La giunta delle immunità parlamentari del Senato ha deciso a maggioranza di salvare dal processo che il tribunale dei ministri voleva fare partire Corrado Clini, che fu ministro dell’Ambiente durante il governo guidato da Mario Monti. Clini era accusato di molti reati gravi, come turbativa d’asta in associazione per delinquere e la corruzione per avere gestito un piano di finanziamento alla green economy del Montenegro forzando le procedure, favorendo le società che dovevano realizzare i lavori e avendone un tornaconto anche economico per se stesso e per la compagna Martina Hauser.
Le indagini
Nella richiesta del tribunale dei ministri mandata ancora la scorsa legislatura si sosteneva che «il Clini, abusando dapprima della sua funzione, disponeva ingenti risorse economiche del Dicastero di appartenenza, apparentemente finalizzate all’implementazione di progetti diretti all’efficientamento energetico e alla riduzione dell’impatto ambientale di attività antropiche, ma in realtà sin dall’inizio anche destinate a società riconducibili al Clini medesimo e alla sua compagna, Martina Hauser…». Secondo i magistrati infatti sarebbe dalle indagini «stata comprovata l’esistenza di un’associazione convergente sulla figura di Corrado Clini, creata al fine di poter attingere, grazie anche alle società riconducibili ai sodali dell’organizzazione, più fondi possibili da quelli destinati dal Ministero dell’Ambiente italiano alle varie attività di sviluppo ambientale avviate in Montenegro». Fra le utilità ricevute a titolo corruttivo i magistrati citano «l’affitto fittizio pagato per l’utilizzo dell’abitazione di proprietà di Martina Hauser, compagna di Corrado Clini, da parte della DFS Montenegro Engineering doo ed alla quale, dal 01/07/2008 al 02/07/20.13, sono stati certamente erogati euro 151.800, probabilmente da aumentare a euro 175.800. Nell’arco temporale (06/12/2011- 01/04/2013) in cui Corrado Clini era Ministro la Hauser he ricevuto euro 48.000 (…) Nell’arco temporale (05/12/2011-11/03/2013) in cui Corrado Clini era Ministro il medesimo e la compagna hanno ricevuto servizi per euro 115.000».
Il no del Senato
Il relatore della autorizzazione a procedere, il forzista Adriano Paroli, per motivare il suo no (poi approvato a maggioranza dalla giunta) ha sostenuto che «le attività del ministro Clini si pongono in senso coerente con quelli che erano i principi ispiratori della politica governativa dell’epoca, con particolare riguardo alla vocazione europeistica dell’Italia e alle politiche per lo sviluppo e la crescita, trasfondendoli nel settore di pertinenza del Ministero dell’ambiente. Nel caso di specie, appare evidente dagli elementi sopra richiamati come il perseguimento di un preminente interesse pubblico sia consistito, da un lato, nel tentativo di promuovere la conversione verde soprattutto dei paesi di nuova economia e in crescita, tra i quali rientra il Montenegro, dall’altro, nel promuovere progetti tesi a sostenere l’adesione del paese balcanico all’Unione europea». Secondo la tesi di Paroli, condivisa da molti altri senatori alcuni pure di opposizione, se anche si fosse turbata una gara d’appalto per perseguire finalità pubbliche coerenti con il programma del governo, il reato non potrebbe essere perseguito. Ma Paroli stesso si è reso conto che la “finalità pubblica” in caso di corruzione – e quindi di interesse chiaramente privato – diventava difficile da sostenere, e ha proposto di respingere la richiesta dei magistrati senza citare il reato di corruzione, in modo che il Tribunale dei ministri potesse inviare una seconda richiesta di autorizzazione a procedere solo per il reato corruttivo.

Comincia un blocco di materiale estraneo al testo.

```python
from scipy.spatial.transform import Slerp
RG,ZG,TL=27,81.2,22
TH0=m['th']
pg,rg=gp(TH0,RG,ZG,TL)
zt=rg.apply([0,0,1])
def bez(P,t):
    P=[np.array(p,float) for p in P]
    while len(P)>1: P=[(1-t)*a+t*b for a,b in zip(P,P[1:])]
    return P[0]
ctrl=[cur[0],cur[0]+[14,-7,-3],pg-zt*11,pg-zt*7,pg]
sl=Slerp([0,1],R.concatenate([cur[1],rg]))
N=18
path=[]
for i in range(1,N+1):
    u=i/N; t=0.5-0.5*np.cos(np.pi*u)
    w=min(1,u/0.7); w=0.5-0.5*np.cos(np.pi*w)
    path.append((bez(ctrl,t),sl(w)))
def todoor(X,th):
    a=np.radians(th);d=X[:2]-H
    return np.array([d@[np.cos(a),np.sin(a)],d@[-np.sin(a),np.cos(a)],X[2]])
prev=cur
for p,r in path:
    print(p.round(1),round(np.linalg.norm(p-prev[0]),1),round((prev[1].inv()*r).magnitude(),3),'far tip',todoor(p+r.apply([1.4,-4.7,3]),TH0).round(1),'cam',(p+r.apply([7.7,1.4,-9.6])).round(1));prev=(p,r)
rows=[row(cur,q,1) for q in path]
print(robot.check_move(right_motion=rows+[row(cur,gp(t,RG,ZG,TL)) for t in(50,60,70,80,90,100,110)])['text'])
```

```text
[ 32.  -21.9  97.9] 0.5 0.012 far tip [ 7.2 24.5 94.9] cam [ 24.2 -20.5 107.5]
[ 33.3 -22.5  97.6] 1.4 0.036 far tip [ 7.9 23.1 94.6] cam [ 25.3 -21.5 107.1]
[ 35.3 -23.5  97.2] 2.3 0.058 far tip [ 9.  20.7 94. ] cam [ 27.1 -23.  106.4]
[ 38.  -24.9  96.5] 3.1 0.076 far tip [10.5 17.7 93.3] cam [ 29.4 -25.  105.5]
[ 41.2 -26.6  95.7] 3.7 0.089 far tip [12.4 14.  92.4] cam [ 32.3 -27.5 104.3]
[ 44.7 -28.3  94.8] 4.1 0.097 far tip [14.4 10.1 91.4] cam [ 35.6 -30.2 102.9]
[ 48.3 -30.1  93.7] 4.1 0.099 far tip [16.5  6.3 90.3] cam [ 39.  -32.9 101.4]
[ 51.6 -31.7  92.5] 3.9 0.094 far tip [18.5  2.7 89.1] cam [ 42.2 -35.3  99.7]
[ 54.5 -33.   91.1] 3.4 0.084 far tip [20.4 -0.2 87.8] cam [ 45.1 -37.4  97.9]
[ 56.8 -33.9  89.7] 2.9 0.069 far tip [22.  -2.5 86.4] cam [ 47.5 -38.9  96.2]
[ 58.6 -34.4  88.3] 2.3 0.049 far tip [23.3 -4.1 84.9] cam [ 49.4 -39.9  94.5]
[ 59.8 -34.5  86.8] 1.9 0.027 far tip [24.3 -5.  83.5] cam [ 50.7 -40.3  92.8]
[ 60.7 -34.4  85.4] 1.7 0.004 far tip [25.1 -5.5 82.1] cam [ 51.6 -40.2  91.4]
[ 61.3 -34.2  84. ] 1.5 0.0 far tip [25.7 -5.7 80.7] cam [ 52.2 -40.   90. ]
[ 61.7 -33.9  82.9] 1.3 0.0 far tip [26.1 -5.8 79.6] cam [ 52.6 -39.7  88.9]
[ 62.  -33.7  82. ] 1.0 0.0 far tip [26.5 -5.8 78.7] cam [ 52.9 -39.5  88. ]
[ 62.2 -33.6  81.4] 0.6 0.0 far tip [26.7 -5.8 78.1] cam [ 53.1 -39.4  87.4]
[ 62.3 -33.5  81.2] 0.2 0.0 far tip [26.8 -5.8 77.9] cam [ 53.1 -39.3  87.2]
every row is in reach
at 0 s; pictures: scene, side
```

La proposta di Paroli però è stata ritenuta inammissibile dal presidente della giunta, Dario Franceschini, che ha sostenuto la mancanza di precedenti su “una doppia via”, imponendo di dire un sì o un no in blocco valido per tutti i reati di cui Clini era stato accusato. Per questo la scelta definitiva messa ai voti è stata quella di salvare Clini dal processo per tutte le imputazioni. La giunta ha votato a maggioranza e ora a settembre quel voto che salva l’ex ministro di Monti dovrà essere confermato o bocciato dall’aula dove la stessa maggioranza che ha detto no in giunta avrebbe i numeri per ripeterlo. Sarà interessante vedere se quel giorno sarà presente e prenderà la parola il capo del governo di allora, quel Monti che oggi è senatore a vita.